Komarov’s worry is that scientists in Prysiazhna’s position — young and with few ties — might never return. But Rose, who studies phenomena such as brain drain, disagrees.

“Irrespective of whether people are refugees, irrespective of whether they return or not,” he says, “these fears of brain drain are not substantiated. Most people return and then they bring new ideas back. But even when they don’t return, they still pass on knowledge and insight to people who are still there. Even this way there is knowledge sharing.”

Whether the aid is inside or outside the country, Rose, Bondar and others are convinced that, out of the horrors of the Russian invasion, there could emerge a web of connections with Western science that will help Ukraine — if it wins the war — to rebuild and reform its science, and build a future more closely allied with Europe.
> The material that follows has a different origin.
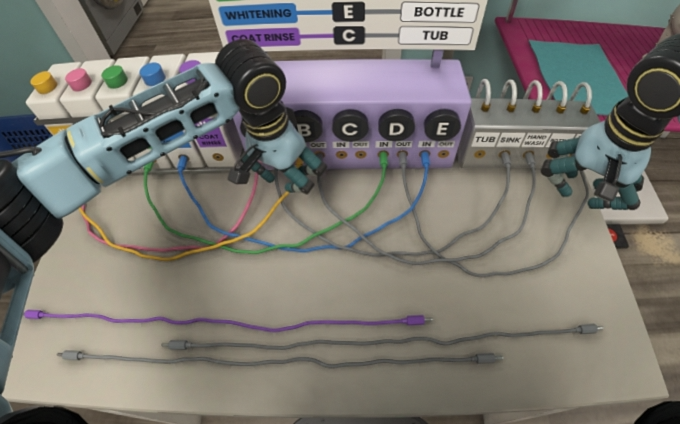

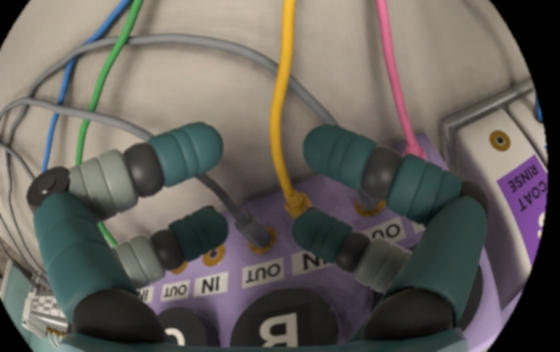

Komarov and Minakova both want to keep Ukrainian science strong now, so that the research community can make rapid gains when the war ends. Minakova sees her research as crucial to this effort. Her team and Bondar’s have just won a grant from the US Embassy in Kyiv to fund the education of master’s students in the science, technology, policy and business of solar power.

“The war will stop and then we will need to be good specialists in alternative energy,” she says. “We are going to rebuild our country and our campuses and I hope the world will help us.”